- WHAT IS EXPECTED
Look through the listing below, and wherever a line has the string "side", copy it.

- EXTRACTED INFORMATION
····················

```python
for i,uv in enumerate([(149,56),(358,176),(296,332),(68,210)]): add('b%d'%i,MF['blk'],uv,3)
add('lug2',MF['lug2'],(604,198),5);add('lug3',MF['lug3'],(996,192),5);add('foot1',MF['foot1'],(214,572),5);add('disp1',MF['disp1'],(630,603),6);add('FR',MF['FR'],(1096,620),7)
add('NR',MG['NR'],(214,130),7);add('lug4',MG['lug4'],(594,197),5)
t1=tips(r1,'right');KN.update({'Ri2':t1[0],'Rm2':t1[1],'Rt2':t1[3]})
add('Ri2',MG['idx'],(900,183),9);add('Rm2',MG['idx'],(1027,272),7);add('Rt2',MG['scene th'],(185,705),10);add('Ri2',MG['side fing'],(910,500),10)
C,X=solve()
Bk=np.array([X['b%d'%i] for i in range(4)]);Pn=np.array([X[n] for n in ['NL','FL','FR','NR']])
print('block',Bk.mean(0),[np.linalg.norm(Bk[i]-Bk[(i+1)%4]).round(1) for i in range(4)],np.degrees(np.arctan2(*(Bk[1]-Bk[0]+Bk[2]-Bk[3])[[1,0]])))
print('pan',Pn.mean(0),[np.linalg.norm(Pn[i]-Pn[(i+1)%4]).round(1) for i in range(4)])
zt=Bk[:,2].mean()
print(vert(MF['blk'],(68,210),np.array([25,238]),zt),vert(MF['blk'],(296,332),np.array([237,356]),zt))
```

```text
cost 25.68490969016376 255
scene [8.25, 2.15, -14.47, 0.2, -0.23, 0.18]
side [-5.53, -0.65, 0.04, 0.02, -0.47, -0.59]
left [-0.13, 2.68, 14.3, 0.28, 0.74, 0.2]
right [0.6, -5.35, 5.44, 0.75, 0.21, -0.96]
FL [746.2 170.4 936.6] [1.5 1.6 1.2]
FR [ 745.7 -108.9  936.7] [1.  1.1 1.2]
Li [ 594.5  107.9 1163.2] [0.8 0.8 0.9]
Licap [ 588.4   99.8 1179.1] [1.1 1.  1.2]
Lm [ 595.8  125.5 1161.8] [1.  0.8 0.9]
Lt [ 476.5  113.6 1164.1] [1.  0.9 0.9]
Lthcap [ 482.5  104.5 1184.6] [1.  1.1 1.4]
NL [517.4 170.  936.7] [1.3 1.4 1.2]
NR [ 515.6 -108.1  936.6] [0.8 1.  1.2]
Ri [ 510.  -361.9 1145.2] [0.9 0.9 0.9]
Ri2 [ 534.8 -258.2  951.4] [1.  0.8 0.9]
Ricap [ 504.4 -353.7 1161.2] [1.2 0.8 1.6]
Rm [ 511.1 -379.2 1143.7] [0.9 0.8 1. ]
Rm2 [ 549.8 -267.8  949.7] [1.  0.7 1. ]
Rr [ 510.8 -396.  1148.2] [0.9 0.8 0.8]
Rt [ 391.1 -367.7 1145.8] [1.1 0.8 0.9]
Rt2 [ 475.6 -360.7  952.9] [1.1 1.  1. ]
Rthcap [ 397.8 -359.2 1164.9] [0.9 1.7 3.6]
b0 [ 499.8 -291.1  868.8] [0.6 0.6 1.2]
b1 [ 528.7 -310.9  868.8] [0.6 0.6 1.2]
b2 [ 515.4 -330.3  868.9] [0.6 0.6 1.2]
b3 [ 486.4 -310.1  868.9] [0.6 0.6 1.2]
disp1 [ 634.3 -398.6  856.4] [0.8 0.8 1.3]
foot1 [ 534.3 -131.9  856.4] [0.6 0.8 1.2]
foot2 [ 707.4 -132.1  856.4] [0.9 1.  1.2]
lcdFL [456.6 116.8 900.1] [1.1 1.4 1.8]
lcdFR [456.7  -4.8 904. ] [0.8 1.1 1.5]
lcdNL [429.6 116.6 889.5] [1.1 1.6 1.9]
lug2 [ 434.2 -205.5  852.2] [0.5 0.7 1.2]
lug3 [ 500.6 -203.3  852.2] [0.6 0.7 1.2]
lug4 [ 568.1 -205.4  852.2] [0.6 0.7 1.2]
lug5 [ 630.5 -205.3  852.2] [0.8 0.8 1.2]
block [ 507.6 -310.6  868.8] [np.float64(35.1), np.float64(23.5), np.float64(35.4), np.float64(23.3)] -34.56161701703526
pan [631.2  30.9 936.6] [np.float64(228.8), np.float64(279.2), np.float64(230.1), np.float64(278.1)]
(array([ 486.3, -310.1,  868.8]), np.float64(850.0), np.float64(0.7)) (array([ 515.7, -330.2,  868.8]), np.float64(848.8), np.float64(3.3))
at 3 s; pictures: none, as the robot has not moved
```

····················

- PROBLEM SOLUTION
add('Ri2',MG['idx'],(900,183),9);add('Rm2',MG['idx'],(1027,272),7);add('Rt2',MG['scene th'],(185,705),10);add('Ri2',MG['side fing'],(910,500),10)
side [-5.53, -0.65, 0.04, 0.02, -0.47, -0.59]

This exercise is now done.